Novembre n’est pas le meilleur des mois pour Barbara, ne serait-ce que parce que c’est en novembre, le 24, l’an 1997, qu’elle nous a quittés. Entre juillet 1943 et octobre 1945, Barbara a vécu à Saint-Marcellin, dans des conditions difficiles puisqu’elle et sa famille y étaient réfugiées afin d’échapper aux atrocités nazies et aux dénonciations.
Depuis 2019, la ville l’honore d’un Festival à son nom, Festival consacré à la chanson française et/ou francophone. Et depuis 2019, chaque édition de ce Festival est motif à ressortir LA chanson de Barbara dont il est évident qu’elle concerne Saint-Marcellin. Elle-même, d’ailleurs, a raconté qu’elle s’était arrêtée dans cette ville, de retour d’un concert dans le midi, afin de rechercher les traces de son enfance.
« Mon enfance », tel est le titre de cette chanson. Elle en a écrit les paroles. C’est, pour le moins, une chanson un peu triste. Elle y raconte qu’elle retrouve le coteau, l’arbre, la maison fleurie, les dahlias fauves dans l’allée, le puits … et les cris d’enfants en compagnie de Jean (frère ainé né en 1928), Régine, (sœur née en 1938) et Claude (frère né en 1942). Reste, dans l’énumération des enfants, un autre Jean. Qui est-il ?
Tout lui revient de ces années perdues de ses treize-quinze ans, les jeux et les noix fraîches de septembre, mais aussi le souvenir douloureux de sa mère Esther, qui vient de décéder alors qu’elle écrit cette chanson. Esther est décédée en 1967, la chanson date de 1968. La conclusion est mélancolique, qui affirme qu’il ne faut jamais revenir au temps caché des souvenirs, là où son passé la crucifie.
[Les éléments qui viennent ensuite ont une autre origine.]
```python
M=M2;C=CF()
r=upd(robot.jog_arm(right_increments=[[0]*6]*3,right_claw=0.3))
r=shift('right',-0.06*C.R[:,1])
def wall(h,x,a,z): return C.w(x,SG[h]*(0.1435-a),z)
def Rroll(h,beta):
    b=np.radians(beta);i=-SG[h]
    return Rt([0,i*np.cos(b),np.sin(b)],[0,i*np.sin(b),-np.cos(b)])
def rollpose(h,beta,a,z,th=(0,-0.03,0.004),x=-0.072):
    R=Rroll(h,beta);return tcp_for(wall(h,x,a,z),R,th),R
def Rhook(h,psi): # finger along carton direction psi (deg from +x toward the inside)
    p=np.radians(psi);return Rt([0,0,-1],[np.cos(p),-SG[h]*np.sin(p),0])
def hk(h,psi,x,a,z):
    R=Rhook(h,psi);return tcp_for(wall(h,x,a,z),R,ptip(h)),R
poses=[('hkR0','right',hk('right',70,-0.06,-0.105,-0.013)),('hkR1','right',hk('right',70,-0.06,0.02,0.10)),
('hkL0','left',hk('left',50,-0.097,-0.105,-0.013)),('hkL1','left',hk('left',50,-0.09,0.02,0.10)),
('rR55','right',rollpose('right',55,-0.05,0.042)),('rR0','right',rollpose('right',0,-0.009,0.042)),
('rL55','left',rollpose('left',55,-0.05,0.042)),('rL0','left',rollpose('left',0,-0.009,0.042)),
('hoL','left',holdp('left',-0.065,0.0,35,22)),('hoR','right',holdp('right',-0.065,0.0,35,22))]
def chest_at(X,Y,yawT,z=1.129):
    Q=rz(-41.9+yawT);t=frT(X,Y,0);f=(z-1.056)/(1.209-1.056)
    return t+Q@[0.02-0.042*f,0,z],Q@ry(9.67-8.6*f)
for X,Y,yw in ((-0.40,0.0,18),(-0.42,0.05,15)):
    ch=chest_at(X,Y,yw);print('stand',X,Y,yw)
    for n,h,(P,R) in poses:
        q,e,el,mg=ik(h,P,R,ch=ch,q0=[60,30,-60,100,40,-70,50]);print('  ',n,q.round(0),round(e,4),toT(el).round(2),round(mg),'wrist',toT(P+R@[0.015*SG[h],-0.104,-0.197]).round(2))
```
Il est une autre chanson qui parle également de Saint-Marcellin, chanson dont elle n’est pas la seule auteure des paroles, paroles qu’elle a très certainement inspirées. Il s’agit de « Il me revient », dont le texte a été écrit en collaboration avec Frédéric Botton, en 1996.
Il me revient en mémoire
Il me revient en mémoire
Il me revient des images
Un village, mon village
Il me revient en mémoire
Je sais pas comme un songe cette histoire
Et voilà qu’au loin s’avance
Mon enfance, mon enfance
C’était, je crois, un Dimanche
C’était, je crois, en Novembre
Qu’importe, mais je revois l’usine
Oui, l’usine se dessine
Surgit du livre d’images
Un ciel gris d’acier, une angoisse
Et des pas lourds qui se traînent
Et les ombres qui s’avancent
C’était, j’en suis sûre, un Dimanche
C’était, j’en suis sûre, en Novembre
Et se détache une image
Un visage, ton visage
Où allais-tu sur cette route
Comme une armée en déroute
Et tout devient transparence
Et tu deviens une absence
Tout me revient en mémoire
Le ciel et Novembre et l’histoire
Et les pas qui se rapprochent
Et s’avancent en cadence
Toi, où es-tu, je te cherche
Où es-tu, je te cherche
Toi, mon passé, ma mémoire
Toi, ressorti de l’histoire
Qui était, j’en suis sûre un Dimanche
En Novembre
Ton visage
Toi, sur cette route
Figé
Et les ombres qui se rapprochent
Et les ombres qui te frappent
Et t’emportent
Il me revient des images
Ce village, ton visage
Toi, seul sur cette route
Et les pas qui s’approchent
En cadence, en cadence
En cadence (en cadence…)
En cadence (en cadence…)
L’histoire est simple: il s’agit de l’arrestation d’un résistant ou sympathisant de la Résistance par des miliciens, plus probablement que par l’armée allemande. Le lieu est signifié, l’usine se dessine, donc à proximité de la Laiterie Brun et de la Fabrique d’Appareillages Electriques de la CGE. La date est celle de novembre, donc exclusivement novembre 1943 ou novembre 1944, les seuls novembre pendant lesquels Barbara vivait à Saint-Marcellin. Or, Saint-Marcellin ayant été libérée en août 1944, il ne peut s’agir que de novembre 1943.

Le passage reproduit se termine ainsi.